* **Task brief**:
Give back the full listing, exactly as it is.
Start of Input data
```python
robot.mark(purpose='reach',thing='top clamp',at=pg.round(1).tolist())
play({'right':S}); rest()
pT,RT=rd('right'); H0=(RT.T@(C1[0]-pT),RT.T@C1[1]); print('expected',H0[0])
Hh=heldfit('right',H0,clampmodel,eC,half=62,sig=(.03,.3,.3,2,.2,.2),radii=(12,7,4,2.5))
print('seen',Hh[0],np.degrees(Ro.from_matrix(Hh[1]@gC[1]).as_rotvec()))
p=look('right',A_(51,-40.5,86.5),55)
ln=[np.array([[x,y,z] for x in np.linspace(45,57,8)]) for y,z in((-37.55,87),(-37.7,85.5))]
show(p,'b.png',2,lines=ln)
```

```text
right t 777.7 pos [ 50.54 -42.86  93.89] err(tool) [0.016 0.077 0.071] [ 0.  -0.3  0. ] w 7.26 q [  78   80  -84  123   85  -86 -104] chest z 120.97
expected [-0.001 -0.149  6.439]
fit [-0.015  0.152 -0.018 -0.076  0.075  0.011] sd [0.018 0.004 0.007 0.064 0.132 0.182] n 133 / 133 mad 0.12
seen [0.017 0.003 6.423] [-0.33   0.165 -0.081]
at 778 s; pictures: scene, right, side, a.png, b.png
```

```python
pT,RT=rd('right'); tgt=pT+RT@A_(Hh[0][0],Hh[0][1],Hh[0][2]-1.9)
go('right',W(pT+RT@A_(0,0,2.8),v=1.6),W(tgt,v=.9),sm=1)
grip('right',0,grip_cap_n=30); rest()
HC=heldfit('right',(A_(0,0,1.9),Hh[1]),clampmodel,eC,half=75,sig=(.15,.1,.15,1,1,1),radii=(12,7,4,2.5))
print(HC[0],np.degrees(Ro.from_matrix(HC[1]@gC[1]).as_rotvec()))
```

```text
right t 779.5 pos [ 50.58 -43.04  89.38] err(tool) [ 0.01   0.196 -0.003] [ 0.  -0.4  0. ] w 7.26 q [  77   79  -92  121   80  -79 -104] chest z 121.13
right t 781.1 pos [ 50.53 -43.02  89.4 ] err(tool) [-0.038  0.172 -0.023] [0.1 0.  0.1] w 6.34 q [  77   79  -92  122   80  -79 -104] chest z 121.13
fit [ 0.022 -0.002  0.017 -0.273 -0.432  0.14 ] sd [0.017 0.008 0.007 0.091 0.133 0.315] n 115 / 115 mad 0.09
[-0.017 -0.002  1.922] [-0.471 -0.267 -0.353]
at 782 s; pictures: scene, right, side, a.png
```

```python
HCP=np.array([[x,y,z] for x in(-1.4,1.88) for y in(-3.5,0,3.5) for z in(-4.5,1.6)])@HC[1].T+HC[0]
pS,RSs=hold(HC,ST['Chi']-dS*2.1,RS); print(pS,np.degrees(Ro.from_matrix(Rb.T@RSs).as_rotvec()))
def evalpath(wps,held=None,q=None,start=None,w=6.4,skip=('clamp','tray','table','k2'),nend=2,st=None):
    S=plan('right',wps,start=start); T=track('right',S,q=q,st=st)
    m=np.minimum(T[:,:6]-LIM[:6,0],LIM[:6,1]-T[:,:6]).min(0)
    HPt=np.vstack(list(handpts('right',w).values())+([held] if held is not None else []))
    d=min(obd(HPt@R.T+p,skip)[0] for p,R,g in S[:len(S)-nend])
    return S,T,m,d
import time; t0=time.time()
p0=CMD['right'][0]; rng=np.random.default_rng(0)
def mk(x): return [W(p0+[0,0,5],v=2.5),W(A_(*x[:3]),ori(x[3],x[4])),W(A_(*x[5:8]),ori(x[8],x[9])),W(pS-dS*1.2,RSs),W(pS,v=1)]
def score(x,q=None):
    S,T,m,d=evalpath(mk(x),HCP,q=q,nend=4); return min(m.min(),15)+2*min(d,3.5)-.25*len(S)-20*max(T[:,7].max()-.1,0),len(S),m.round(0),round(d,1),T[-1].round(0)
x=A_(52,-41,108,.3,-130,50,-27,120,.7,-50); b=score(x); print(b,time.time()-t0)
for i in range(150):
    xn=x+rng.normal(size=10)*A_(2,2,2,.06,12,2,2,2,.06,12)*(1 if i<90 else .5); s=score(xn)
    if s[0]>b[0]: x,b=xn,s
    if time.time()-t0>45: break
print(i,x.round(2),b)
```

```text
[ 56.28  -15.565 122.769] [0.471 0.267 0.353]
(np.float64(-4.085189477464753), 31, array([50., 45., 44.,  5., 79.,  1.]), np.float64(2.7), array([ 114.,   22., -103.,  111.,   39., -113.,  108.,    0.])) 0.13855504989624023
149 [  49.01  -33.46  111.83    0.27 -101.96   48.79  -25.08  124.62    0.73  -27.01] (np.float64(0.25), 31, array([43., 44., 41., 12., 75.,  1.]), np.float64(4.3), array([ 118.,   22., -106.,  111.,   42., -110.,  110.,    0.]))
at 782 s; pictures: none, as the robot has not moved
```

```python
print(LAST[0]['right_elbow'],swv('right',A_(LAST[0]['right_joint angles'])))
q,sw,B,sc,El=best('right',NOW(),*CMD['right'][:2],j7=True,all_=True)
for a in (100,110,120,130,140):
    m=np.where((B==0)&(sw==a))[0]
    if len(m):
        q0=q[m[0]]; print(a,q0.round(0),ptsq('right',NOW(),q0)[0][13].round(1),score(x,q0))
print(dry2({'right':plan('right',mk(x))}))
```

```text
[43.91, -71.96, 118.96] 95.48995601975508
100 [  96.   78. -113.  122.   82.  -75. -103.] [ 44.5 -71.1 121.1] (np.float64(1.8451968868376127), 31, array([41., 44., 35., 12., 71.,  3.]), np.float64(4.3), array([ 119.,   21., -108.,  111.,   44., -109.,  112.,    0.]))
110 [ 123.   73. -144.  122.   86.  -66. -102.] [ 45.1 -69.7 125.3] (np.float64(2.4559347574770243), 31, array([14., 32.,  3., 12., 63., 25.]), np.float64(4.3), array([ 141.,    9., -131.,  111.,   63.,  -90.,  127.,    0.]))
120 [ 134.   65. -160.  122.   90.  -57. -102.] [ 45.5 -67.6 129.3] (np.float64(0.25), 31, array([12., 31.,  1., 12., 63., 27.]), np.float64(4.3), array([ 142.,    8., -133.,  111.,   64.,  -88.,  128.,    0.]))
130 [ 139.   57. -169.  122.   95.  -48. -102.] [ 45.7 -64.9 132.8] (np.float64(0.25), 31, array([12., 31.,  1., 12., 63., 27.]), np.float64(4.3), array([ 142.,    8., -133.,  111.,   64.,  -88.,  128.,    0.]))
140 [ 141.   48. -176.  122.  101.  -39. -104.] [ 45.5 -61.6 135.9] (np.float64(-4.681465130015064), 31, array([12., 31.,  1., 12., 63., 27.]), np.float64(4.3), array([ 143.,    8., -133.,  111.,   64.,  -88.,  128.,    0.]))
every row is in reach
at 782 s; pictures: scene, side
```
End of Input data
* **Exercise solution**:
```python
robot.mark(purpose='reach',thing='top clamp',at=pg.round(1).tolist())
play({'right':S}); rest()
pT,RT=rd('right'); H0=(RT.T@(C1[0]-pT),RT.T@C1[1]); print('expected',H0[0])
Hh=heldfit('right',H0,clampmodel,eC,half=62,sig=(.03,.3,.3,2,.2,.2),radii=(12,7,4,2.5))
print('seen',Hh[0],np.degrees(Ro.from_matrix(Hh[1]@gC[1]).as_rotvec()))
p=look('right',A_(51,-40.5,86.5),55)
ln=[np.array([[x,y,z] for x in np.linspace(45,57,8)]) for y,z in((-37.55,87),(-37.7,85.5))]
show(p,'b.png',2,lines=ln)
```

```text
right t 777.7 pos [ 50.54 -42.86  93.89] err(tool) [0.016 0.077 0.071] [ 0.  -0.3  0. ] w 7.26 q [  78   80  -84  123   85  -86 -104] chest z 120.97
expected [-0.001 -0.149  6.439]
fit [-0.015  0.152 -0.018 -0.076  0.075  0.011] sd [0.018 0.004 0.007 0.064 0.132 0.182] n 133 / 133 mad 0.12
seen [0.017 0.003 6.423] [-0.33   0.165 -0.081]
at 778 s; pictures: scene, right, side, a.png, b.png
```

```python
pT,RT=rd('right'); tgt=pT+RT@A_(Hh[0][0],Hh[0][1],Hh[0][2]-1.9)
go('right',W(pT+RT@A_(0,0,2.8),v=1.6),W(tgt,v=.9),sm=1)
grip('right',0,grip_cap_n=30); rest()
HC=heldfit('right',(A_(0,0,1.9),Hh[1]),clampmodel,eC,half=75,sig=(.15,.1,.15,1,1,1),radii=(12,7,4,2.5))
print(HC[0],np.degrees(Ro.from_matrix(HC[1]@gC[1]).as_rotvec()))
```

```text
right t 779.5 pos [ 50.58 -43.04  89.38] err(tool) [ 0.01   0.196 -0.003] [ 0.  -0.4  0. ] w 7.26 q [  77   79  -92  121   80  -79 -104] chest z 121.13
right t 781.1 pos [ 50.53 -43.02  89.4 ] err(tool) [-0.038  0.172 -0.023] [0.1 0.  0.1] w 6.34 q [  77   79  -92  122   80  -79 -104] chest z 121.13
fit [ 0.022 -0.002  0.017 -0.273 -0.432  0.14 ] sd [0.017 0.008 0.007 0.091 0.133 0.315] n 115 / 115 mad 0.09
[-0.017 -0.002  1.922] [-0.471 -0.267 -0.353]
at 782 s; pictures: scene, right, side, a.png
```

```python
HCP=np.array([[x,y,z] for x in(-1.4,1.88) for y in(-3.5,0,3.5) for z in(-4.5,1.6)])@HC[1].T+HC[0]
pS,RSs=hold(HC,ST['Chi']-dS*2.1,RS); print(pS,np.degrees(Ro.from_matrix(Rb.T@RSs).as_rotvec()))
def evalpath(wps,held=None,q=None,start=None,w=6.4,skip=('clamp','tray','table','k2'),nend=2,st=None):
    S=plan('right',wps,start=start); T=track('right',S,q=q,st=st)
    m=np.minimum(T[:,:6]-LIM[:6,0],LIM[:6,1]-T[:,:6]).min(0)
    HPt=np.vstack(list(handpts('right',w).values())+([held] if held is not None else []))
    d=min(obd(HPt@R.T+p,skip)[0] for p,R,g in S[:len(S)-nend])
    return S,T,m,d
import time; t0=time.time()
p0=CMD['right'][0]; rng=np.random.default_rng(0)
def mk(x): return [W(p0+[0,0,5],v=2.5),W(A_(*x[:3]),ori(x[3],x[4])),W(A_(*x[5:8]),ori(x[8],x[9])),W(pS-dS*1.2,RSs),W(pS,v=1)]
def score(x,q=None):
    S,T,m,d=evalpath(mk(x),HCP,q=q,nend=4); return min(m.min(),15)+2*min(d,3.5)-.25*len(S)-20*max(T[:,7].max()-.1,0),len(S),m.round(0),round(d,1),T[-1].round(0)
x=A_(52,-41,108,.3,-130,50,-27,120,.7,-50); b=score(x); print(b,time.time()-t0)
for i in range(150):
    xn=x+rng.normal(size=10)*A_(2,2,2,.06,12,2,2,2,.06,12)*(1 if i<90 else .5); s=score(xn)
    if s[0]>b[0]: x,b=xn,s
    if time.time()-t0>45: break
print(i,x.round(2),b)
```

```text
[ 56.28  -15.565 122.769] [0.471 0.267 0.353]
(np.float64(-4.085189477464753), 31, array([50., 45., 44.,  5., 79.,  1.]), np.float64(2.7), array([ 114.,   22., -103.,  111.,   39., -113.,  108.,    0.])) 0.13855504989624023
149 [  49.01  -33.46  111.83    0.27 -101.96   48.79  -25.08  124.62    0.73  -27.01] (np.float64(0.25), 31, array([43., 44., 41., 12., 75.,  1.]), np.float64(4.3), array([ 118.,   22., -106.,  111.,   42., -110.,  110.,    0.]))
at 782 s; pictures: none, as the robot has not moved
```

```python
print(LAST[0]['right_elbow'],swv('right',A_(LAST[0]['right_joint angles'])))
q,sw,B,sc,El=best('right',NOW(),*CMD['right'][:2],j7=True,all_=True)
for a in (100,110,120,130,140):
    m=np.where((B==0)&(sw==a))[0]
    if len(m):
        q0=q[m[0]]; print(a,q0.round(0),ptsq('right',NOW(),q0)[0][13].round(1),score(x,q0))
print(dry2({'right':plan('right',mk(x))}))
```

```text
[43.91, -71.96, 118.96] 95.48995601975508
100 [  96.   78. -113.  122.   82.  -75. -103.] [ 44.5 -71.1 121.1] (np.float64(1.8451968868376127), 31, array([41., 44., 35., 12., 71.,  3.]), np.float64(4.3), array([ 119.,   21., -108.,  111.,   44., -109.,  112.,    0.]))
110 [ 123.   73. -144.  122.   86.  -66. -102.] [ 45.1 -69.7 125.3] (np.float64(2.4559347574770243), 31, array([14., 32.,  3., 12., 63., 25.]), np.float64(4.3), array([ 141.,    9., -131.,  111.,   63.,  -90.,  127.,    0.]))
120 [ 134.   65. -160.  122.   90.  -57. -102.] [ 45.5 -67.6 129.3] (np.float64(0.25), 31, array([12., 31.,  1., 12., 63., 27.]), np.float64(4.3), array([ 142.,    8., -133.,  111.,   64.,  -88.,  128.,    0.]))
130 [ 139.   57. -169.  122.   95.  -48. -102.] [ 45.7 -64.9 132.8] (np.float64(0.25), 31, array([12., 31.,  1., 12., 63., 27.]), np.float64(4.3), array([ 142.,    8., -133.,  111.,   64.,  -88.,  128.,    0.]))
140 [ 141.   48. -176.  122.  101.  -39. -104.] [ 45.5 -61.6 135.9] (np.float64(-4.681465130015064), 31, array([12., 31.,  1., 12., 63., 27.]), np.float64(4.3), array([ 143.,    8., -133.,  111.,   64.,  -88.,  128.,    0.]))
every row is in reach
at 782 s; pictures: scene, side
```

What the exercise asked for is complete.